4.Ingredient storage and preparation.
This is the other side of knowing what to expect from your equipment: If your grain is crushed differently every time, than your equipment will preform differently every time. If you buy pre-crushed grain and then wait sometimes months to use it, it will preform differently than fresh-milled stuff. Ideally, you should always have your grain milled the same way, and close as possible to brew day. Likewise, when you buy hops you should pay particular attention to how they're stored. Hops that have been stored improperly (exposed to heat, oxygen, light, or humidity) will have dull flavors, lower alpha acid content, and in extreme cases can actually add nasty spoiled flavors to the beer. If you buy hops in bulk make sure you store them well, too. (BTW, this also pertains to yeast, but seeing as we're talking about the beginning stages of brewing, we haven't gotten there yet.)

5. Process.
Assuming your equipment is consistent, and your grain is milled the same, you can still get great variation in your wort depending on how you produce it.Sparging and luthing are major parts of this equation: the sparge method can impact your efficiency, and over-sparging can result in tannin extraction.

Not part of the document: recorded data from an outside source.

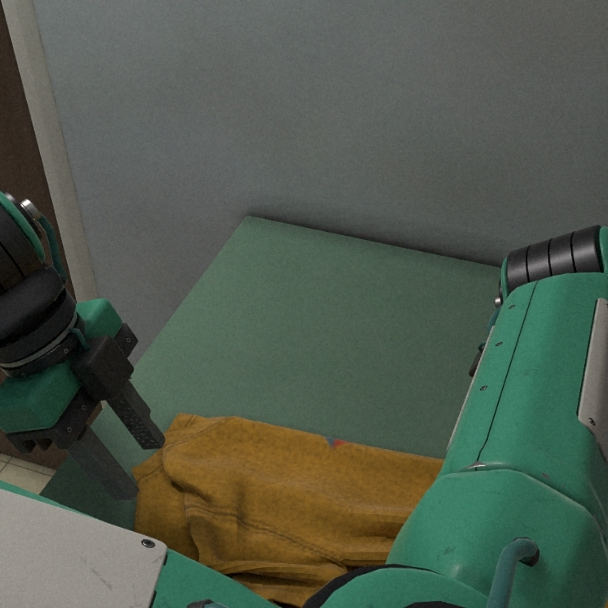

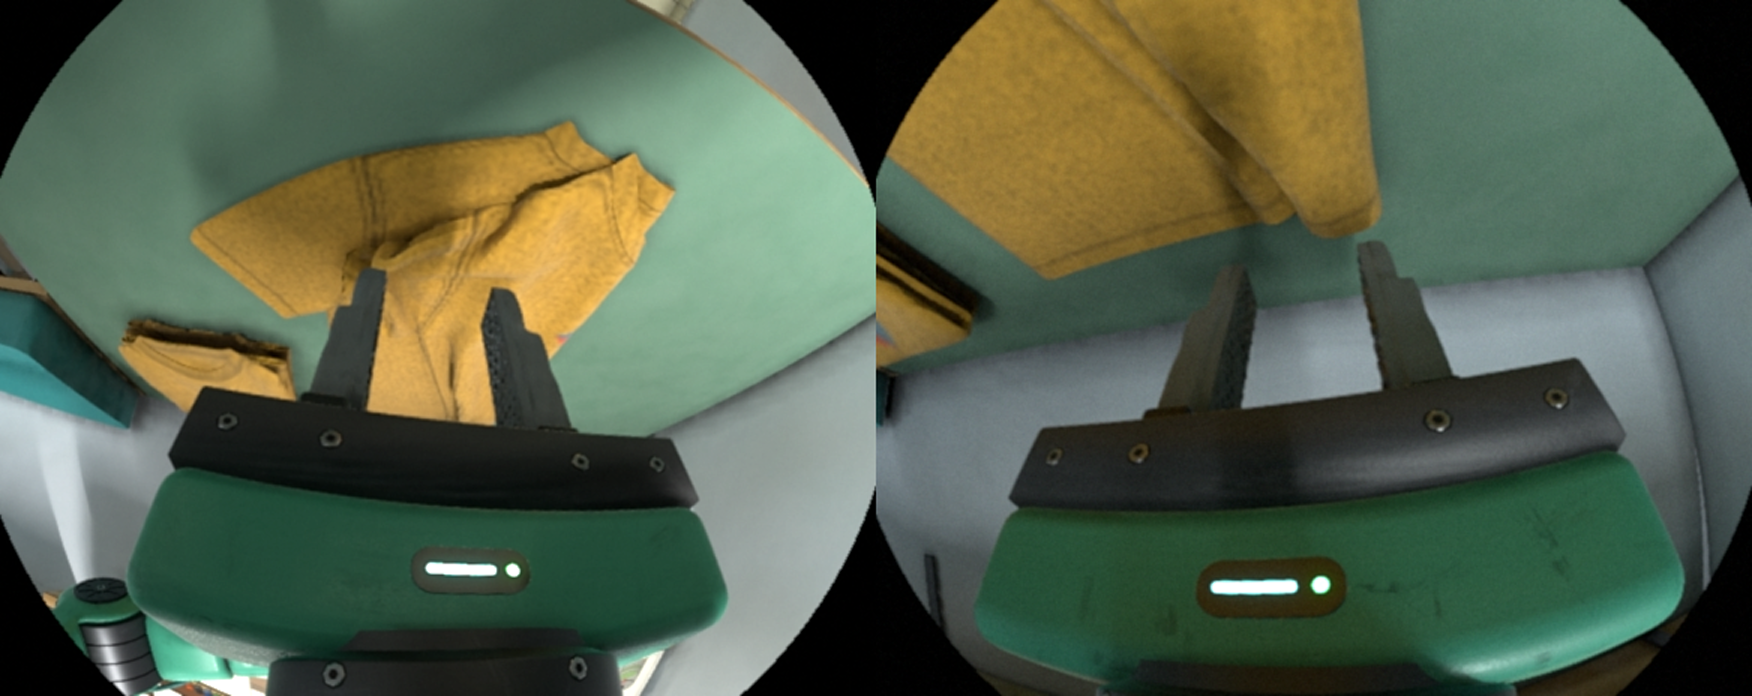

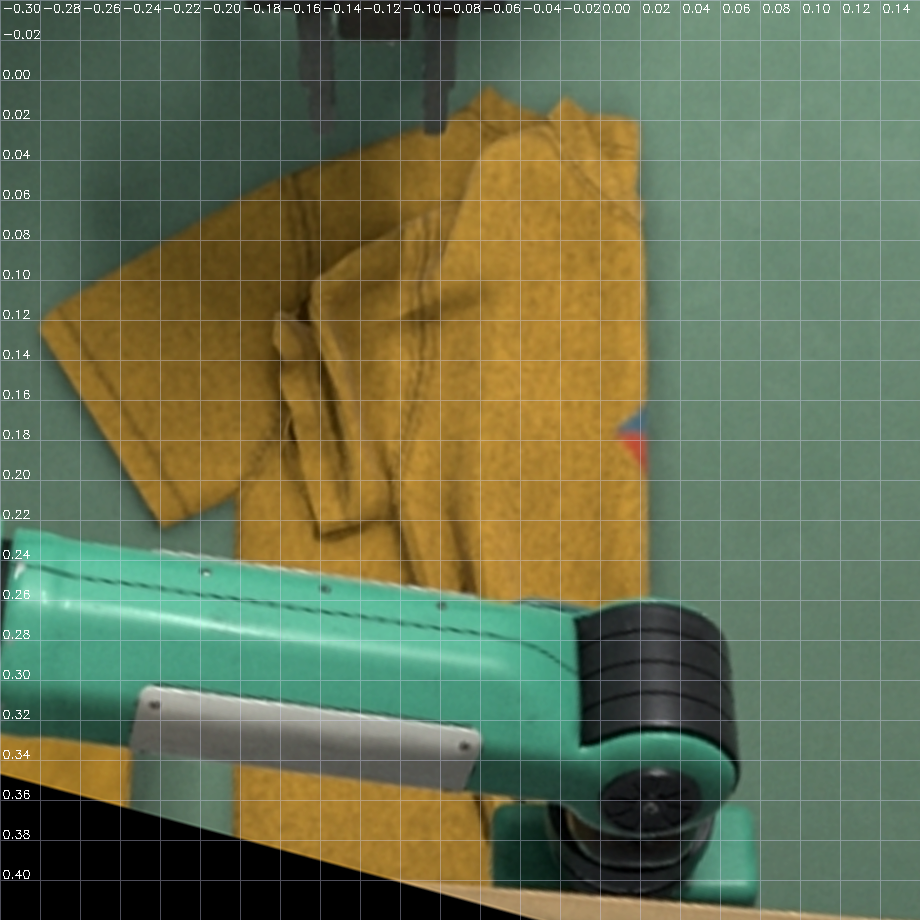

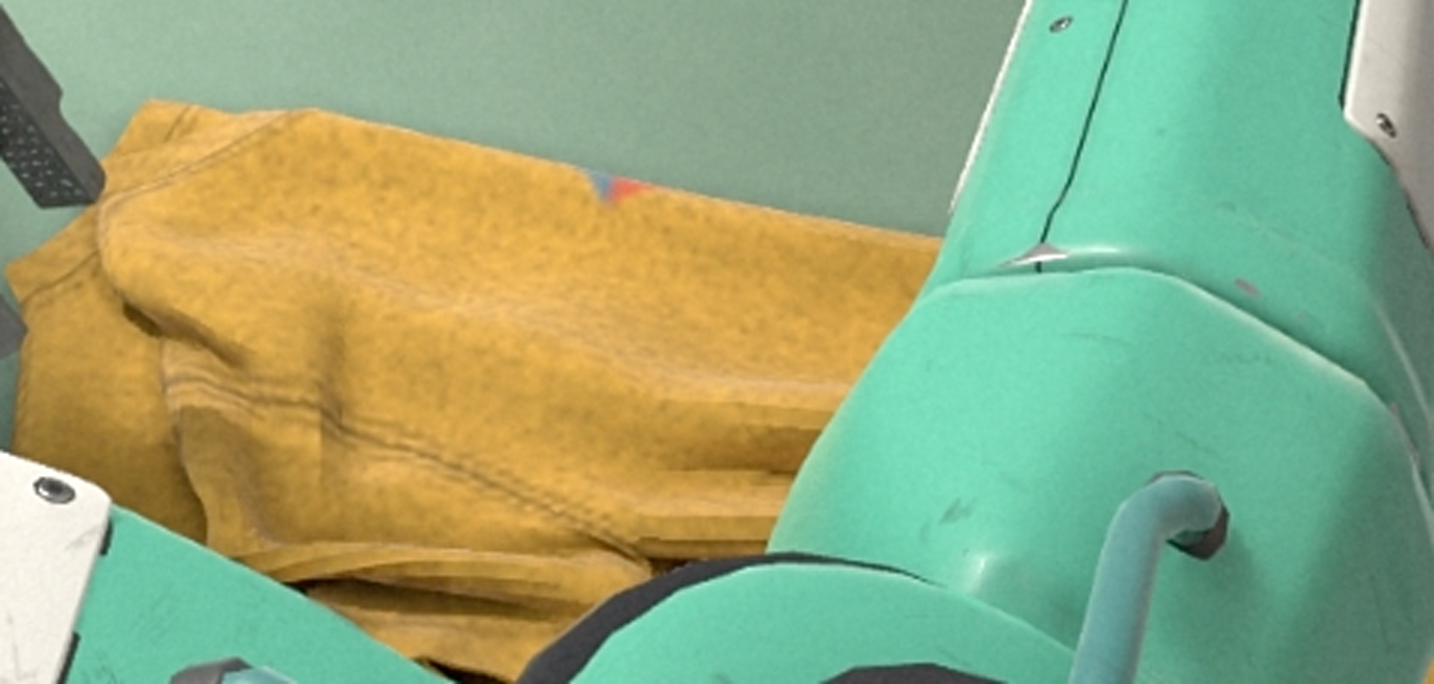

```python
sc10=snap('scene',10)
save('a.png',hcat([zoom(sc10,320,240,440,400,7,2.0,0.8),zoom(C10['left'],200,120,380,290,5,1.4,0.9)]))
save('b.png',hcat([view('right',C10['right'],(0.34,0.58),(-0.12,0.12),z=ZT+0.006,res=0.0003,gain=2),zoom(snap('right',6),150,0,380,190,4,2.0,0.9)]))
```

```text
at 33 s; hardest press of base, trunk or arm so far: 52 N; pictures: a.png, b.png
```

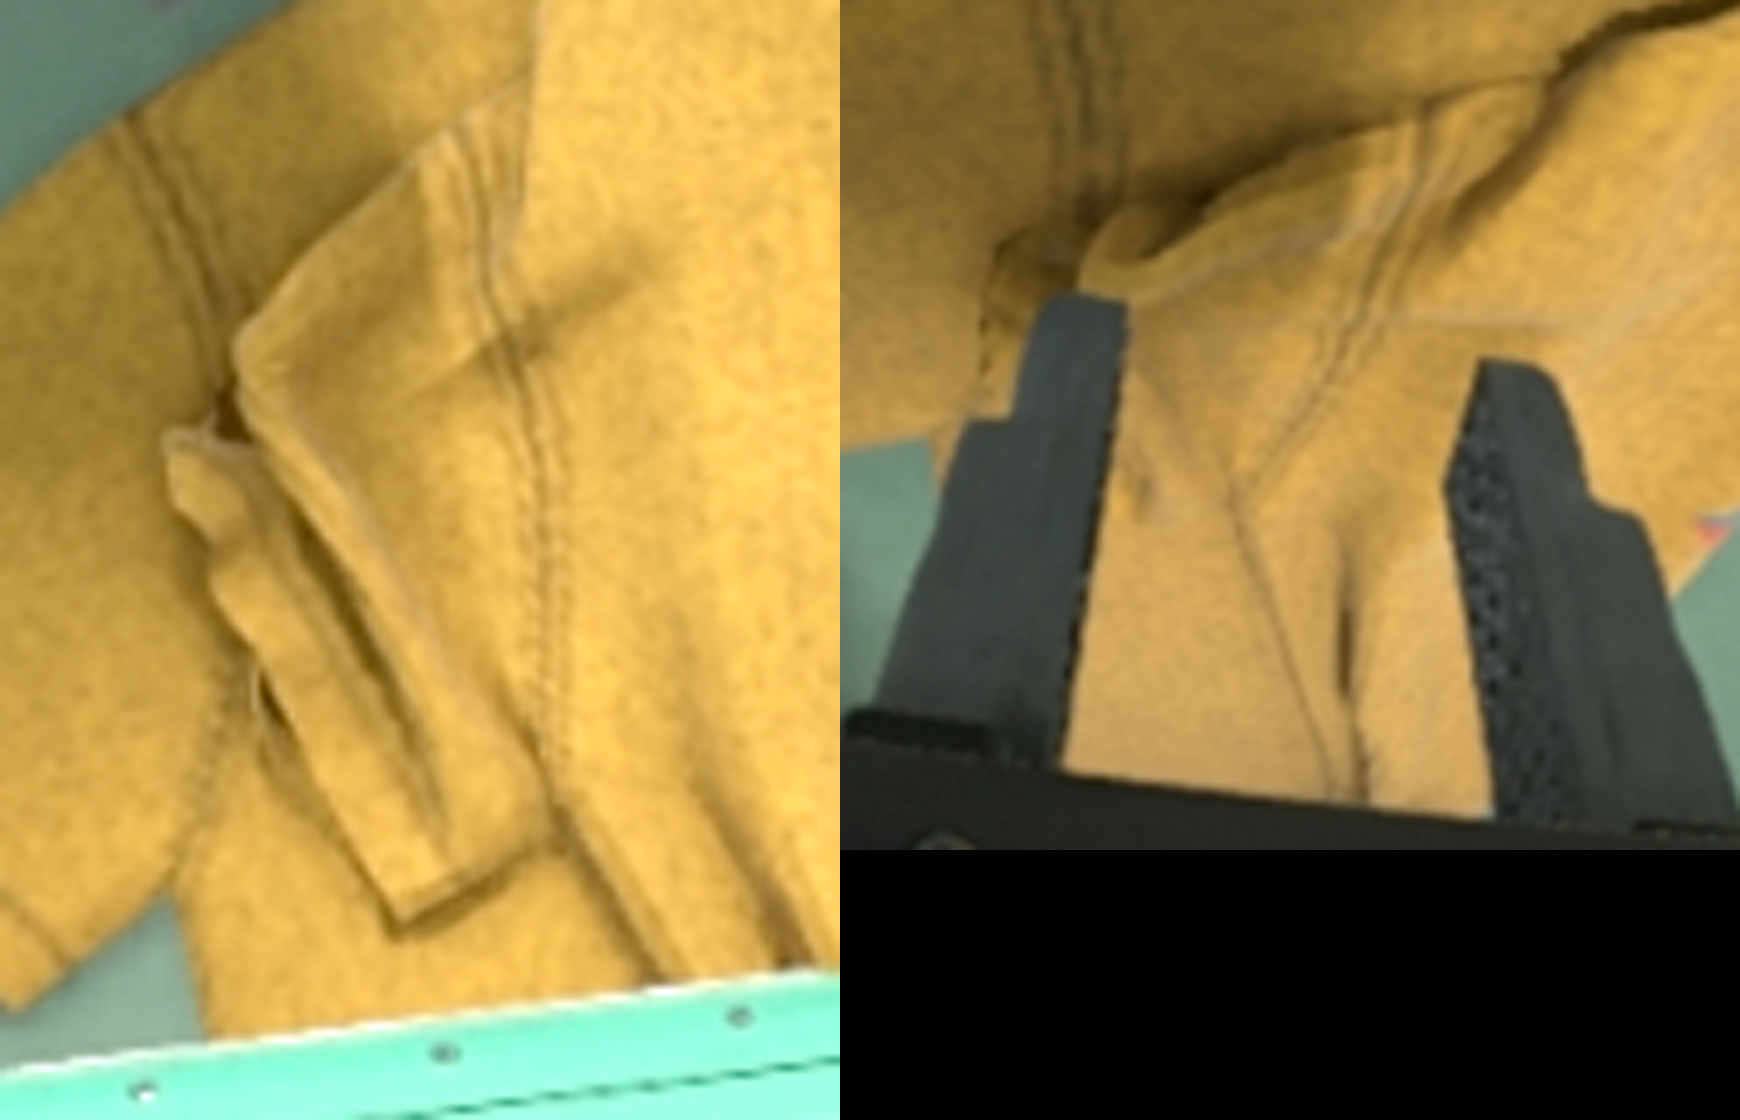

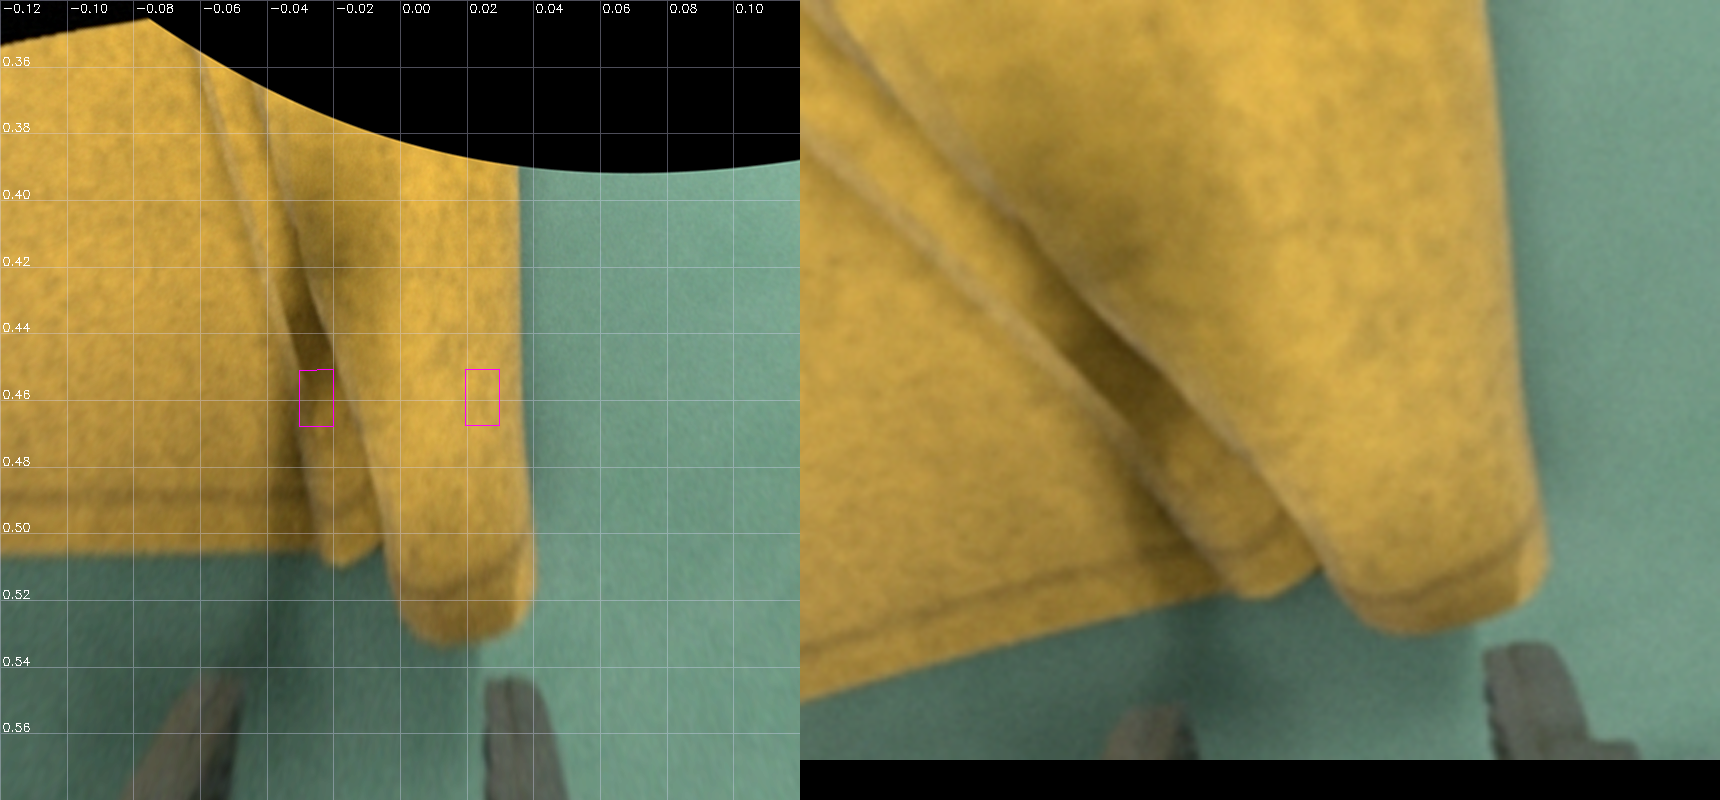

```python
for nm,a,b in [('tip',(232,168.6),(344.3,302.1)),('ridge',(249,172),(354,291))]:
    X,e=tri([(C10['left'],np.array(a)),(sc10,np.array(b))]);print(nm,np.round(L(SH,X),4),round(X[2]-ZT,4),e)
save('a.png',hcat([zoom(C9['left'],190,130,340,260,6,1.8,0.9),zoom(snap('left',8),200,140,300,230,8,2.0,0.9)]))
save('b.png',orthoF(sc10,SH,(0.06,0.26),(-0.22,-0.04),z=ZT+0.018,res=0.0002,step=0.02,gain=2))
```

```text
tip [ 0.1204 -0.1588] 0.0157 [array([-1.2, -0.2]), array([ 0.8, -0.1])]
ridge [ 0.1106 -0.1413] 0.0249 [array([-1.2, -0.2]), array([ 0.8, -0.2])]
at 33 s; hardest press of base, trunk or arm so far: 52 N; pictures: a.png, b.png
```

Sparge temperature can also extract tannins. Grain-to-water ratio, mash method (infusion, decoction), water source and composition - All of these factors can change the efficiency, and composition of your beer, and make it more difficult for you to produce consistent results. 

There are, of course, many smaller parts to making a successful start for a brew day, and many things that come into play later are crucial for great beer (Sanitation, anyone?).  Hopefully we'll cover some of those in future posts. But before I end this one I would like to offer one last thought: When a chess player approaches a chess board, he is always starting from the same place - from scratch. Brewing is the same way: Your beer is the sum total of your decisions as a brewer, and every time you make a batch of beer you have the chance to make better, more informed decisions, and make great beer. 

1 comment:

  1. Love this post-- excellent analogy to learning about chess, especially the idea of openings. And loved imagining *you* as a little 5-year-old learning to play ;-). Wonderful writing all through-- THANKS for sharing this!